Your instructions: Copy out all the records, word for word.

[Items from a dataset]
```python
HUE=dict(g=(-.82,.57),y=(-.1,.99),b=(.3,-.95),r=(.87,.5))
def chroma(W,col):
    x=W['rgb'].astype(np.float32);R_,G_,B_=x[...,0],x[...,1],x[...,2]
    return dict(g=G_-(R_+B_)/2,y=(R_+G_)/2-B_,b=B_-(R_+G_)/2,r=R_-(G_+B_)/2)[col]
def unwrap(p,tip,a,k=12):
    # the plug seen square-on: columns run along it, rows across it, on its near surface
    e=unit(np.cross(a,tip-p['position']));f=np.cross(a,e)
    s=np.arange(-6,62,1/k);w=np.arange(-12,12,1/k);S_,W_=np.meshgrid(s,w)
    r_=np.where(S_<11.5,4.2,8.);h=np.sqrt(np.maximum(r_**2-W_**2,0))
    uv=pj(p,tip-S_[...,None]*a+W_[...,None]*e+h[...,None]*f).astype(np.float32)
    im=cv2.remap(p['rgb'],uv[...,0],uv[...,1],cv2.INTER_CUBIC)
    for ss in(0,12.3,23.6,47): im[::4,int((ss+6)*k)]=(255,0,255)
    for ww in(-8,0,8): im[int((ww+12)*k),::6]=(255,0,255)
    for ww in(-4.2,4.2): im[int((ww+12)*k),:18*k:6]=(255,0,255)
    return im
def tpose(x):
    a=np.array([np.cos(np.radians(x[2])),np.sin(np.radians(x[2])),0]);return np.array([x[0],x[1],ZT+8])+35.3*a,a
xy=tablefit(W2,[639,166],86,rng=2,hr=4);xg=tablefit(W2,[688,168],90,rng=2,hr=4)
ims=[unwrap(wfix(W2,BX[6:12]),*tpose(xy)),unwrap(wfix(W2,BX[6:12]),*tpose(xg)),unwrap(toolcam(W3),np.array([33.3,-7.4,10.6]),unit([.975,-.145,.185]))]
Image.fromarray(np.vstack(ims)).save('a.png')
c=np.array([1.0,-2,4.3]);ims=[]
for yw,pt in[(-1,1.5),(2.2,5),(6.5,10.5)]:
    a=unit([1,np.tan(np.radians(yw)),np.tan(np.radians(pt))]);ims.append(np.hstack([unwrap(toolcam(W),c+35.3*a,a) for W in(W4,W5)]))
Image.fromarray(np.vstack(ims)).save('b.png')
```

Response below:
```python
HUE=dict(g=(-.82,.57),y=(-.1,.99),b=(.3,-.95),r=(.87,.5))
def chroma(W,col):
    x=W['rgb'].astype(np.float32);R_,G_,B_=x[...,0],x[...,1],x[...,2]
    return dict(g=G_-(R_+B_)/2,y=(R_+G_)/2-B_,b=B_-(R_+G_)/2,r=R_-(G_+B_)/2)[col]
def unwrap(p,tip,a,k=12):
    # the plug seen square-on: columns run along it, rows across it, on its near surface
    e=unit(np.cross(a,tip-p['position']));f=np.cross(a,e)
    s=np.arange(-6,62,1/k);w=np.arange(-12,12,1/k);S_,W_=np.meshgrid(s,w)
    r_=np.where(S_<11.5,4.2,8.);h=np.sqrt(np.maximum(r_**2-W_**2,0))
    uv=pj(p,tip-S_[...,None]*a+W_[...,None]*e+h[...,None]*f).astype(np.float32)
    im=cv2.remap(p['rgb'],uv[...,0],uv[...,1],cv2.INTER_CUBIC)
    for ss in(0,12.3,23.6,47): im[::4,int((ss+6)*k)]=(255,0,255)
    for ww in(-8,0,8): im[int((ww+12)*k),::6]=(255,0,255)
    for ww in(-4.2,4.2): im[int((ww+12)*k),:18*k:6]=(255,0,255)
    return im
def tpose(x):
    a=np.array([np.cos(np.radians(x[2])),np.sin(np.radians(x[2])),0]);return np.array([x[0],x[1],ZT+8])+35.3*a,a
xy=tablefit(W2,[639,166],86,rng=2,hr=4);xg=tablefit(W2,[688,168],90,rng=2,hr=4)
ims=[unwrap(wfix(W2,BX[6:12]),*tpose(xy)),unwrap(wfix(W2,BX[6:12]),*tpose(xg)),unwrap(toolcam(W3),np.array([33.3,-7.4,10.6]),unit([.975,-.145,.185]))]
Image.fromarray(np.vstack(ims)).save('a.png')
c=np.array([1.0,-2,4.3]);ims=[]
for yw,pt in[(-1,1.5),(2.2,5),(6.5,10.5)]:
    a=unit([1,np.tan(np.radians(yw)),np.tan(np.radians(pt))]);ims.append(np.hstack([unwrap(toolcam(W),c+35.3*a,a) for W in(W4,W5)]))
Image.fromarray(np.vstack(ims)).save('b.png')
```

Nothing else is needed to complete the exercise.